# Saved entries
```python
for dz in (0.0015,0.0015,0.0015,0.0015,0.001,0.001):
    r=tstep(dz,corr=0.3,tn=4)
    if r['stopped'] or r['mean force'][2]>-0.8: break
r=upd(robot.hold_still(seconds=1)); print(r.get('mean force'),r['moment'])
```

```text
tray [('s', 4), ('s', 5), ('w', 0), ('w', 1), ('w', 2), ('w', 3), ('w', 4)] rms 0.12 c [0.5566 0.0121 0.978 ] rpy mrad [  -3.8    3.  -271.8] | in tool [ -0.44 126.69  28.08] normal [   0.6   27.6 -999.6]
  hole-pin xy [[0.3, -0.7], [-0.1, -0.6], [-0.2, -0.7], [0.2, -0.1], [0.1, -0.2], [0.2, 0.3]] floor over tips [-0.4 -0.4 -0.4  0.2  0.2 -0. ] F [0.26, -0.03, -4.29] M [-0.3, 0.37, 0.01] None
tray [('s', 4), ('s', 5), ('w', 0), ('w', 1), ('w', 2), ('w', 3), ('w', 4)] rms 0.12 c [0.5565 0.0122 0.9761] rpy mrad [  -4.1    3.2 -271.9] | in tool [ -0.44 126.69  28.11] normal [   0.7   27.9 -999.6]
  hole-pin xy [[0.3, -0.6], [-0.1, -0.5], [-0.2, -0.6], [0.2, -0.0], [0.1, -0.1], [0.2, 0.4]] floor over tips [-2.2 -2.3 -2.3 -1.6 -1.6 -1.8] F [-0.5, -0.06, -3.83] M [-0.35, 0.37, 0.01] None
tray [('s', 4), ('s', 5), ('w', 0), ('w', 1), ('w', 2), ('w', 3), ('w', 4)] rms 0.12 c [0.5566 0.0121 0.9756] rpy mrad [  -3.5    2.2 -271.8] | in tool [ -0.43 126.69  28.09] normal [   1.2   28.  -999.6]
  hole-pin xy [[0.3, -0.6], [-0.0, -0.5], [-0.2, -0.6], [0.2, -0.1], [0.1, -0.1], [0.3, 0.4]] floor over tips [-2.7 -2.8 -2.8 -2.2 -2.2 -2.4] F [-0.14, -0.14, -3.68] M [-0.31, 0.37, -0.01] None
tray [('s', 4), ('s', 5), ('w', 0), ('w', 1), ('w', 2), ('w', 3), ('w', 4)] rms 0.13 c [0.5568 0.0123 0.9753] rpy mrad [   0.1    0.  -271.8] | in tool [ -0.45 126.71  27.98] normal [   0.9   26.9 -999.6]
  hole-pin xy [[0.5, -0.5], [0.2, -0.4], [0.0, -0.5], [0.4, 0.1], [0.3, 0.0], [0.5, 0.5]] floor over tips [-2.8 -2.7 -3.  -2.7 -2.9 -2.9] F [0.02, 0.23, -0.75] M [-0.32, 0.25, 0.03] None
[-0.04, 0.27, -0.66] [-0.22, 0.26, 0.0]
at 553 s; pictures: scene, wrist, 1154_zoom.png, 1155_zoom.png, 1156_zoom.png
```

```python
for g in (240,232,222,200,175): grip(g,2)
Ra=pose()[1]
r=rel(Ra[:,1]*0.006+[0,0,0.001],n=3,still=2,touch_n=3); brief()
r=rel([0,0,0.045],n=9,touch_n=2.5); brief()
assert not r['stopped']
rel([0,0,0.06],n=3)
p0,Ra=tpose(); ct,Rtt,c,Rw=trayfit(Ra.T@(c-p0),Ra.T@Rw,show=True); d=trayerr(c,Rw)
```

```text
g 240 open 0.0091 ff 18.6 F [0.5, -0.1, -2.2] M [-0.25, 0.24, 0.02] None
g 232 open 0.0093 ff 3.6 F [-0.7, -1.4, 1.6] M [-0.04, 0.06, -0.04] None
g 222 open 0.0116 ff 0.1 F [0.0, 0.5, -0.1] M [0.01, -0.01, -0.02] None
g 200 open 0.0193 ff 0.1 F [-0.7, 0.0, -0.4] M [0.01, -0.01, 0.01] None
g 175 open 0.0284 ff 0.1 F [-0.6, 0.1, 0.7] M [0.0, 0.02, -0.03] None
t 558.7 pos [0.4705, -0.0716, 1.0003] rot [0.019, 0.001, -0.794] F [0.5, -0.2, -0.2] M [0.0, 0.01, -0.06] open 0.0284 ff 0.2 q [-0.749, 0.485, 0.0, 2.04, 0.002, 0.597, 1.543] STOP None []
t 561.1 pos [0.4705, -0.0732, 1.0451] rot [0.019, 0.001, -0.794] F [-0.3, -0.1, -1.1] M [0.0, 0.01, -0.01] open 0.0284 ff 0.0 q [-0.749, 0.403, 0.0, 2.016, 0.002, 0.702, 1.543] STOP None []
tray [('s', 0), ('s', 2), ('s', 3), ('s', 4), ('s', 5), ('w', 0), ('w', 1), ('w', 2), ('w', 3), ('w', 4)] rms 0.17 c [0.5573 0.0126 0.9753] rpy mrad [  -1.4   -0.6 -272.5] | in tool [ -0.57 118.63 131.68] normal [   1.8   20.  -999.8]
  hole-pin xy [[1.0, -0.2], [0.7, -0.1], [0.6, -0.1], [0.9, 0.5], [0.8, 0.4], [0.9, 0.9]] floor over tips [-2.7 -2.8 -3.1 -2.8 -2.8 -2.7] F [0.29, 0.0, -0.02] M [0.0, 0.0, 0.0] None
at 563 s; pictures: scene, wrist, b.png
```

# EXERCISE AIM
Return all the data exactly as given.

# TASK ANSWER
```python
for dz in (0.0015,0.0015,0.0015,0.0015,0.001,0.001):
    r=tstep(dz,corr=0.3,tn=4)
    if r['stopped'] or r['mean force'][2]>-0.8: break
r=upd(robot.hold_still(seconds=1)); print(r.get('mean force'),r['moment'])
```

```text
tray [('s', 4), ('s', 5), ('w', 0), ('w', 1), ('w', 2), ('w', 3), ('w', 4)] rms 0.12 c [0.5566 0.0121 0.978 ] rpy mrad [  -3.8    3.  -271.8] | in tool [ -0.44 126.69  28.08] normal [   0.6   27.6 -999.6]
  hole-pin xy [[0.3, -0.7], [-0.1, -0.6], [-0.2, -0.7], [0.2, -0.1], [0.1, -0.2], [0.2, 0.3]] floor over tips [-0.4 -0.4 -0.4  0.2  0.2 -0. ] F [0.26, -0.03, -4.29] M [-0.3, 0.37, 0.01] None
tray [('s', 4), ('s', 5), ('w', 0), ('w', 1), ('w', 2), ('w', 3), ('w', 4)] rms 0.12 c [0.5565 0.0122 0.9761] rpy mrad [  -4.1    3.2 -271.9] | in tool [ -0.44 126.69  28.11] normal [   0.7   27.9 -999.6]
  hole-pin xy [[0.3, -0.6], [-0.1, -0.5], [-0.2, -0.6], [0.2, -0.0], [0.1, -0.1], [0.2, 0.4]] floor over tips [-2.2 -2.3 -2.3 -1.6 -1.6 -1.8] F [-0.5, -0.06, -3.83] M [-0.35, 0.37, 0.01] None
tray [('s', 4), ('s', 5), ('w', 0), ('w', 1), ('w', 2), ('w', 3), ('w', 4)] rms 0.12 c [0.5566 0.0121 0.9756] rpy mrad [  -3.5    2.2 -271.8] | in tool [ -0.43 126.69  28.09] normal [   1.2   28.  -999.6]
  hole-pin xy [[0.3, -0.6], [-0.0, -0.5], [-0.2, -0.6], [0.2, -0.1], [0.1, -0.1], [0.3, 0.4]] floor over tips [-2.7 -2.8 -2.8 -2.2 -2.2 -2.4] F [-0.14, -0.14, -3.68] M [-0.31, 0.37, -0.01] None
tray [('s', 4), ('s', 5), ('w', 0), ('w', 1), ('w', 2), ('w', 3), ('w', 4)] rms 0.13 c [0.5568 0.0123 0.9753] rpy mrad [   0.1    0.  -271.8] | in tool [ -0.45 126.71  27.98] normal [   0.9   26.9 -999.6]
  hole-pin xy [[0.5, -0.5], [0.2, -0.4], [0.0, -0.5], [0.4, 0.1], [0.3, 0.0], [0.5, 0.5]] floor over tips [-2.8 -2.7 -3.  -2.7 -2.9 -2.9] F [0.02, 0.23, -0.75] M [-0.32, 0.25, 0.03] None
[-0.04, 0.27, -0.66] [-0.22, 0.26, 0.0]
at 553 s; pictures: scene, wrist, 1154_zoom.png, 1155_zoom.png, 1156_zoom.png
```

```python
for g in (240,232,222,200,175): grip(g,2)
Ra=pose()[1]
r=rel(Ra[:,1]*0.006+[0,0,0.001],n=3,still=2,touch_n=3); brief()
r=rel([0,0,0.045],n=9,touch_n=2.5); brief()
assert not r['stopped']
rel([0,0,0.06],n=3)
p0,Ra=tpose(); ct,Rtt,c,Rw=trayfit(Ra.T@(c-p0),Ra.T@Rw,show=True); d=trayerr(c,Rw)
```

```text
g 240 open 0.0091 ff 18.6 F [0.5, -0.1, -2.2] M [-0.25, 0.24, 0.02] None
g 232 open 0.0093 ff 3.6 F [-0.7, -1.4, 1.6] M [-0.04, 0.06, -0.04] None
g 222 open 0.0116 ff 0.1 F [0.0, 0.5, -0.1] M [0.01, -0.01, -0.02] None
g 200 open 0.0193 ff 0.1 F [-0.7, 0.0, -0.4] M [0.01, -0.01, 0.01] None
g 175 open 0.0284 ff 0.1 F [-0.6, 0.1, 0.7] M [0.0, 0.02, -0.03] None
t 558.7 pos [0.4705, -0.0716, 1.0003] rot [0.019, 0.001, -0.794] F [0.5, -0.2, -0.2] M [0.0, 0.01, -0.06] open 0.0284 ff 0.2 q [-0.749, 0.485, 0.0, 2.04, 0.002, 0.597, 1.543] STOP None []
t 561.1 pos [0.4705, -0.0732, 1.0451] rot [0.019, 0.001, -0.794] F [-0.3, -0.1, -1.1] M [0.0, 0.01, -0.01] open 0.0284 ff 0.0 q [-0.749, 0.403, 0.0, 2.016, 0.002, 0.702, 1.543] STOP None []
tray [('s', 0), ('s', 2), ('s', 3), ('s', 4), ('s', 5), ('w', 0), ('w', 1), ('w', 2), ('w', 3), ('w', 4)] rms 0.17 c [0.5573 0.0126 0.9753] rpy mrad [  -1.4   -0.6 -272.5] | in tool [ -0.57 118.63 131.68] normal [   1.8   20.  -999.8]
  hole-pin xy [[1.0, -0.2], [0.7, -0.1], [0.6, -0.1], [0.9, 0.5], [0.8, 0.4], [0.9, 0.9]] floor over tips [-2.7 -2.8 -3.1 -2.8 -2.8 -2.7] F [0.29, 0.0, -0.02] M [0.0, 0.0, 0.0] None
at 563 s; pictures: scene, wrist, b.png
```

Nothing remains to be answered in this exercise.